- Decades:: 2000s; 2010s; 2020s;
- See also:: Other events of 2021; Timeline of Vanuatuan history;

= 2021 in Vanuatu =

Events from 2021 in Vanuatu.

== Incumbents ==

- President: Tallis Obed Moses
- Prime Minister: Bob Loughman

== Events ==

- Ongoing – COVID-19 pandemic in Oceania; COVID-19 pandemic in Vanuatu

- January 29 – A Vanuatu patrol boat detains two Chinese fishing vessels near the Torres Islands in the Coral Sea for suspected illegal fishing.
- April 18 – Vanuatu halts outbound travel out of its main island of Efate following the confirmation of a COVID-19 case. Prime Minister Bob Loughman confirms that a Filipino fisherman whose body washed ashore last week near the capital of Port Vila had died of the disease.
- June 1 – The Vanuatuan opposition files a no-confidence motion against the government of Prime Minister Bob Loughman over allegations of excessive spending for self-interest in times of national crisis.
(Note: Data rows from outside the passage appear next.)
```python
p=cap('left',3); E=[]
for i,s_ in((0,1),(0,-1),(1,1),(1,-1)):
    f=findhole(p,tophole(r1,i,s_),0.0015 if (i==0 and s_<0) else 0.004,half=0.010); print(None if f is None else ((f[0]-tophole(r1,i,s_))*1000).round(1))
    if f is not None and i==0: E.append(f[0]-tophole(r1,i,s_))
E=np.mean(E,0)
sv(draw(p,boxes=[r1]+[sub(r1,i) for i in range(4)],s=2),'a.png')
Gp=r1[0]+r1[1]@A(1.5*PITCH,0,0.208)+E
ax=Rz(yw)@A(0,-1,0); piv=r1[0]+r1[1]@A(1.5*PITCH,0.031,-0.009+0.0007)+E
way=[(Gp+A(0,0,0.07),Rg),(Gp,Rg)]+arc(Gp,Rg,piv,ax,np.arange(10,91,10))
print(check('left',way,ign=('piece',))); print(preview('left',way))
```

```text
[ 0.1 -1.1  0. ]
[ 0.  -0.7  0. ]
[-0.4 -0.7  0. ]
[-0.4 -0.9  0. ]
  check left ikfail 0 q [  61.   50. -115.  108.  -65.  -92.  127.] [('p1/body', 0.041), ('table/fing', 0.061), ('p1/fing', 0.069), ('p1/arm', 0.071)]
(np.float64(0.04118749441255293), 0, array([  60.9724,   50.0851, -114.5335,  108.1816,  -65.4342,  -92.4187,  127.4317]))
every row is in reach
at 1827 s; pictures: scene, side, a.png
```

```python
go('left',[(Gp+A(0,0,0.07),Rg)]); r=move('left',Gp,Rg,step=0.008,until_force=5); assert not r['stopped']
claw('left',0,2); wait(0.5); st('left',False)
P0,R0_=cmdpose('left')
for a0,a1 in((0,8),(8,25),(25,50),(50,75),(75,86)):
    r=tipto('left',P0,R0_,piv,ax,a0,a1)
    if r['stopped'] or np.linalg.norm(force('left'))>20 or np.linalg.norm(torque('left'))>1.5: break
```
The country's economy has been severely impacted due to the COVID-19 pandemic and the impact of Cyclone Harold last year. This motion is the first attempt to oust Loughman since he formed a government last year.
- June 8 – Gracia Shadrack, Vanuatu's speaker, declares that the seats of the prime minister Bob Loughman, the deputy prime minister, and 16 other MPs are vacant after they boycott parliament for three days.
- June 9 – Supreme Court of Vanuatu Justice Oliver Saksak places a stay on speaker Gracia Shadrack's vacation of 18 seats of parliament until a court can formally consider the dispute.
- June 29 – Prime Minister Bob Loughman wins a confidence vote by the parliament after a no-confidence motion had been introduced to remove his government by opposition leader Ralph Regenvanu. However, Loughman's hold on power remains tenuous as the Supreme Court ruled earlier this month that the seats of 19 government MPs were to be declared vacant. Loughman's government has already appealed the ruling.
- August 9 – Vanuatu's health authorities warn citizens about the transmission of dengue fever after 18 cases are reported in Port Vila. Authorities urge all residents to take precautionary measures.
- August 12 – Vanuatu stops the sale of its citizenship and revokes the citizenship it gave last April to a Syrian national for US$130,000.
- September 3 – The president of Vanuatu, Obed Moses Tallis, pardons former prime ministers Charlot Salwai, Joe Natuman and Serge Vohor, all of whom were convicted of political and financial crimes, including bribery and corruption.
- September 25 – Vanuatu launches a global campaign to seek an advisory opinion from the International Court of Justice (ICJ). Vanuatu bases its decision on being incapable with its own decisions to address rising sea levels and other challenges linked to climate change and wants the ICJ to establish responsibilities for climate change under international law.
- November 8 – Vanuatuan prime minister Bob Loughman confirms that two Vanuatuan citizens who were repatriated from New Caledonia have the Delta variant and urges residents to get vaccinated.